Una mostra di arte contemporanea articolata in diverse tappe, che quest’anno, in clima di EXPO, rimanda non solo all’anno della luce ma anche a quello del nutrimento per il pianeta terra
“Nutrirsi di luce”, trasformarla in arte, ed esporla all’Ecomuseo della Pietra da Cantoni a Cellamonte, dal 20 giugno al 30 luglio. Ecco il tema della mostra organizzata nell’ambito dei festeggiamenti dell’anniversario dell’ UNESCO, che è anche l’anteprima dell’allestimento “en plein air” che si terrà a Moleto il 5-6 settembre. Una mostra di arte contemporanea articolata in diverse tappe, che quest’anno, in clima di EXPO, rimanda non solo all’anno della luce ma anche a quello del nutrimento per il pianeta terra.
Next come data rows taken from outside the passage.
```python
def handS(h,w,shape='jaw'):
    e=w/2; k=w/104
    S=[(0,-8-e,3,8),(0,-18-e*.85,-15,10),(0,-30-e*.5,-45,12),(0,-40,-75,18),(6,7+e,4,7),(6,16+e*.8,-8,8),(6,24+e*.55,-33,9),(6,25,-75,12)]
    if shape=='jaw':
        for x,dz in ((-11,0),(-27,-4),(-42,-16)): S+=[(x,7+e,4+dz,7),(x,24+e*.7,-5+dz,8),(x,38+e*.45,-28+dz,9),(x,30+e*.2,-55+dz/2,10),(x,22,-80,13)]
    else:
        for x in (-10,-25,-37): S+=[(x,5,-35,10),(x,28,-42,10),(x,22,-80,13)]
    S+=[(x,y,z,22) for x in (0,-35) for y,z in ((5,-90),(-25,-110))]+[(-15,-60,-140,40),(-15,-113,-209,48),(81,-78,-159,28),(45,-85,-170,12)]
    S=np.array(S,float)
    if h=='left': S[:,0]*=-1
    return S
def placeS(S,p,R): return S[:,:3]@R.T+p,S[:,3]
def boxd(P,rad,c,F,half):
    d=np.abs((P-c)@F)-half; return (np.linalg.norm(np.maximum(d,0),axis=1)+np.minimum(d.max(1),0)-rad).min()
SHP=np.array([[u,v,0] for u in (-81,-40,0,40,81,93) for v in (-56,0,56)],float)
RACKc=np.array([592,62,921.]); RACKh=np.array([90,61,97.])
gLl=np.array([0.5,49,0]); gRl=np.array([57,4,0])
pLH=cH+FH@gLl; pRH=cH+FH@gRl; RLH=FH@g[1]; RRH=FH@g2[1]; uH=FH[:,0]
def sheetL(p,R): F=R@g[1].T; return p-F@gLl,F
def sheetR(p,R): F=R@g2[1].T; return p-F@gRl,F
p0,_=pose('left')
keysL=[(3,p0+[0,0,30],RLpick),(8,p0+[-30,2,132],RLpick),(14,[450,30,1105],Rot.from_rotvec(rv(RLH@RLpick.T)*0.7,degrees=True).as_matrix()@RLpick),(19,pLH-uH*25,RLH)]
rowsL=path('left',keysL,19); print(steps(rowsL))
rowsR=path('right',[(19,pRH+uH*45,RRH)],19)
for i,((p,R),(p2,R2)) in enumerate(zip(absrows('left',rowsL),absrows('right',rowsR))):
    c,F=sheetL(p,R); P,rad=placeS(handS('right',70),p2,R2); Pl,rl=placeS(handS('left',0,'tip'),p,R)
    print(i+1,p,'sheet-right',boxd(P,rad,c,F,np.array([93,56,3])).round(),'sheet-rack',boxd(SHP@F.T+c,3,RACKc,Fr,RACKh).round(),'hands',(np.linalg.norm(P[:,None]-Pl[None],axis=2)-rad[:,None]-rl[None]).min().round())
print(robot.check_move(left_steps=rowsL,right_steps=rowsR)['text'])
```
E’ promossa e organizzata dall’Associazione Culturale Artmoleto, ideata nel 2009 dall’artista Michelle Holt e condivisa dall’ Ecomuseo della Pietra da Cantoni nell’ambito di “Arte & natura”.E’ riuscita a creare un pool di pittori, scultori, fotografi e designer che hanno eletto loro buen ritiro l’affascinante borgo di Moleto, immerso nelle colline del Monferrato casalese. Creano arte e contribuiscono alla valorizzazione del territorio in cui bellezza del paesaggio, storia, cibo, vino, infernot, pietra da Cantoni, grandi spazi, riposante silenzio e una luce tutta particolare fanno da potente calamita.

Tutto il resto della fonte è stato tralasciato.